Le hablaba de su enamoramiento no correspondido con la Palmera jorobada vecina del Muelle, que a ratos y, ayudada por el viento, bajaba a besarlo, pero que luego hacía como La Guajira y engreída y altanera se alejaba de su alcance y se metía en el mar, así.
Se divertía al entretener al militar marino con sus aventuras en el Valle de los Cangrejos, con los cactus que lo odiaban porque tenían celos de una iguaraya enamorada de él.
El Almirante Padilla López fingía escucharlo silencioso y cabizbajo, pero en realidad estaba preocupado tramando una estrategia naval de poner en práctica en el lago de Maracaibo y si le daban papaya, atravesar con su afilada espada al traidor de Urdaneta. Y ahí inmóvil, perdido en los monólogos de Diego, contaba las horas dictadas por el repique de las campanas de la catedral, siempre desobedientes al reloj de la torre que marcaba la llegada de la aurora cuando solo sonaban 3 campanazos.
¡Y después dicen que el loco soy yo!, –decía Diego– se notan que no conocen a este chiflado reloj.
Su corazón nunca amanecía contento, porque siempre tenía hambre.

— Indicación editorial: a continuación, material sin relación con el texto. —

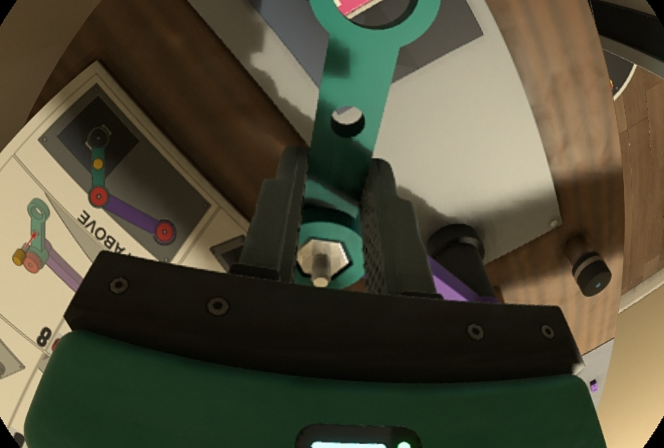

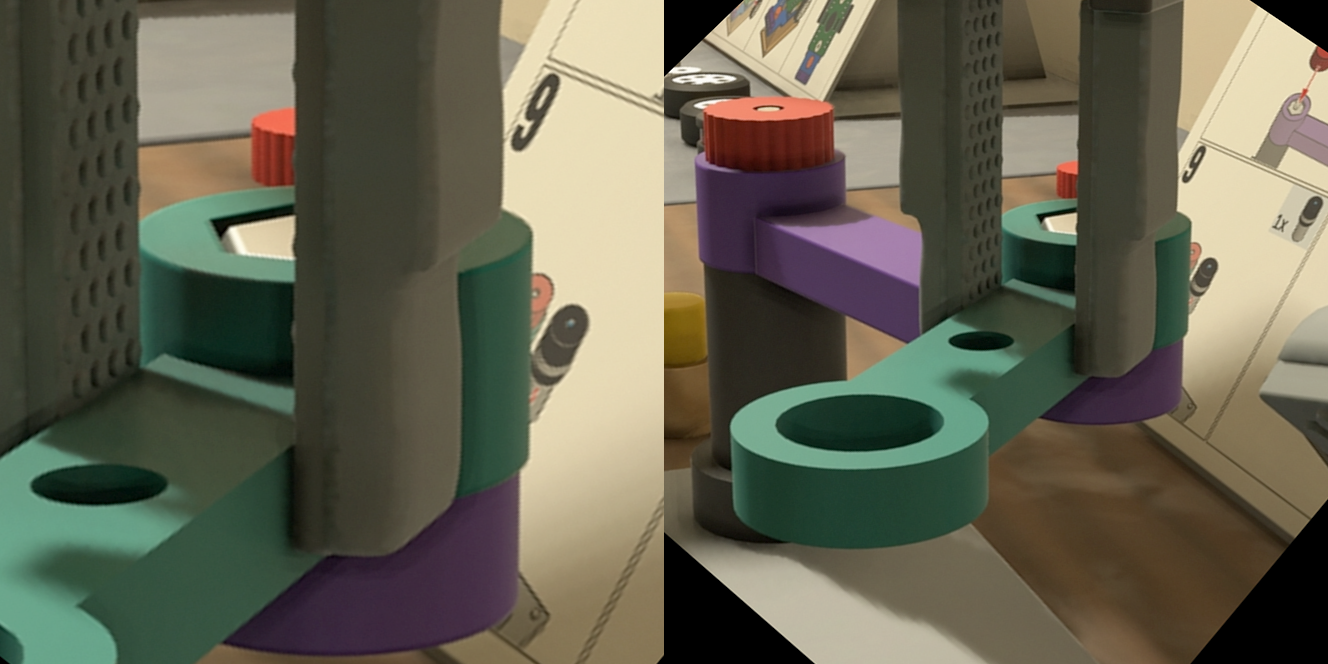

Su ingesta calórica era inferior a la energía que gastaba deambulando “de aquí pa’ allá y de allá pa’ acá” por el reino en penumbra de su precaria lucidez, entre el barrio Arriba y el barrio Abajo.
Los arriberos lo acogían con amabilidad y de tanto en tanto les recibía un pan o una arepuela. Con los de Abajo les iba mal, porque los del Guapo eran muy guapos y solo ‘Meme’ Jerónimo lo acudía con afecto a espaldas de Teófilo.
Allá abajo debía defenderse de los ataques constante de los liberales en contra de su humanidad y de su ideología inamovible, anclada al partido azul, el de los godos y con la valentía de un prócer de la independencia, apuntando siempre su bastón al infinito, desafiaba a los vagos del barrio y con voz de trueno les cantaba su verdad en la cara: “Que viva el glorioso Partido Conservador” repetía sin parar y ese se constituía en su principal trabajo: defender a los godos.
¡Que tengan ustedes un riohacherísimo día: alegre y cálido!